Souvenez-vous, c’était en 2016. Autant dire la préhistoire. Le président américain Barack Obama inaugurait en grande pompe à Washington le Musée national de l’histoire et de la culture afro-américaines. « L’histoire américaine est profondément africaine-américaine, affirme alors son conservateur Paul Gardullo, au New York Times. Vous ne pouvez pas comprendre l’Amérique sans l’Amérique noire. » En 2020, l’onde de choc du mouvement Black Lives Matter, à la suite du meurtre de George Floyd, provoque un séisme dans les musées américains, qui, conscients de leur faible diversité, multiplient alors les expositions autour de grandes figures noires.
Cinq ans plus tard, changement de régime. L’Art Museum of the Americas, un établissement situé à un jet de pierre de la Maison Blanche, vient d’annuler deux expositions prévues au printemps, l’une mettant en vedette des artistes afro-américains, afro-latinos et caribéens, l’autre sur des artistes queer des Caraïbes. Selon le Washington Post et le site Hyperallergic qui ont rapporté les deux cas, le musée aurait pris cette décision pour se conformer aux ordres de l’administration Trump de supprimer les programmes diversité, équité et inclusion (DEI), instaurés sous Joe Biden.
Ce coup-là, Cheryl D. Evans, commissaire de l’exposition Before the Americas, ne l’avait pas vu venir. « Le propos ne portait pas sur les questions de DEI », précise-t-elle au Monde, rappelant que l’accrochage réunissait les artistes de 17 pays autour de la question de la mémoire des ancêtres. Parmi eux, quelques grands noms comme le peintre cubain Wifredo Lam ou Martin Puryear, qui a représenté les Etats-Unis en 2019 à la Biennale de Venise. « Quand le financement m’a été accordé l’an dernier, j’ai supposé qu’il n’y aurait aucun problème », poursuit Cheryl D. Evans.

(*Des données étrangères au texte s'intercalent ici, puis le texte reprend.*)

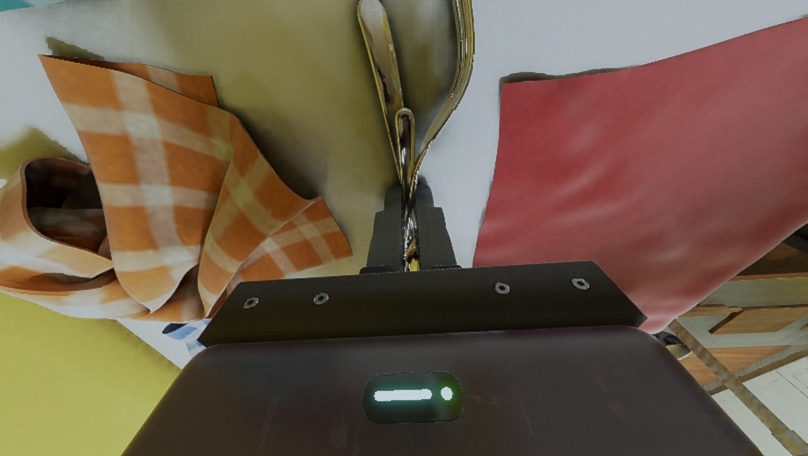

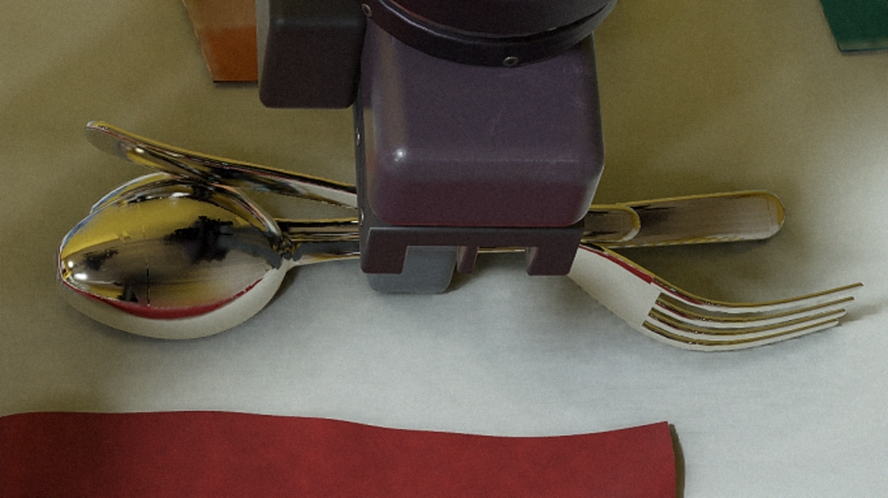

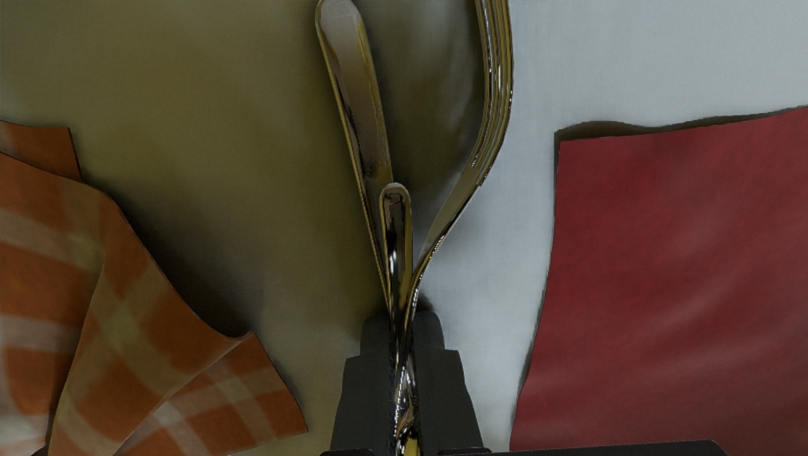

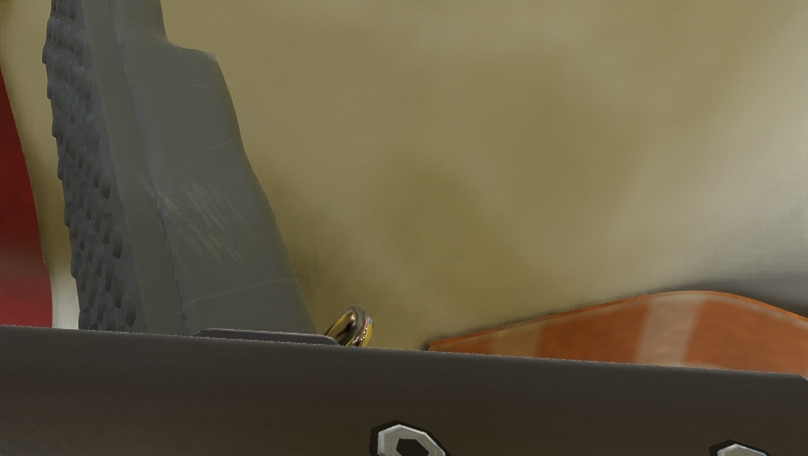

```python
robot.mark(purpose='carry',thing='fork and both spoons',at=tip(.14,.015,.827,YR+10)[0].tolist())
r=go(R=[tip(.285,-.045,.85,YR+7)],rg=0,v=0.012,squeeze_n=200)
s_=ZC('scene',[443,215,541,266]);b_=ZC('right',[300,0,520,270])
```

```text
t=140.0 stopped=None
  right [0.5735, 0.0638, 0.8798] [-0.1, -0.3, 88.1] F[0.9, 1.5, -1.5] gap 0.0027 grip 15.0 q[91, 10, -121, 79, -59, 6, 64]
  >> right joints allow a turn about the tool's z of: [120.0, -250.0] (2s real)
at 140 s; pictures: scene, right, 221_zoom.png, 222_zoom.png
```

L’« ère de la famine » culturelle
Pour compléter la manne publique de 22 000 dollars (20 300 euros), elle avait d’ailleurs commencé à lever des fonds auprès des privés. Jusqu’à ce qu’elle reçoive le 30 janvier un e-mail d’Adriana Ospina, directrice du musée, lui enjoignant de stopper la réalisation du catalogue, « en raison des directives de [leur] service financier ». Le couperet est finalement tombé le 6 février, moins de deux mois avant la tenue de l’exposition.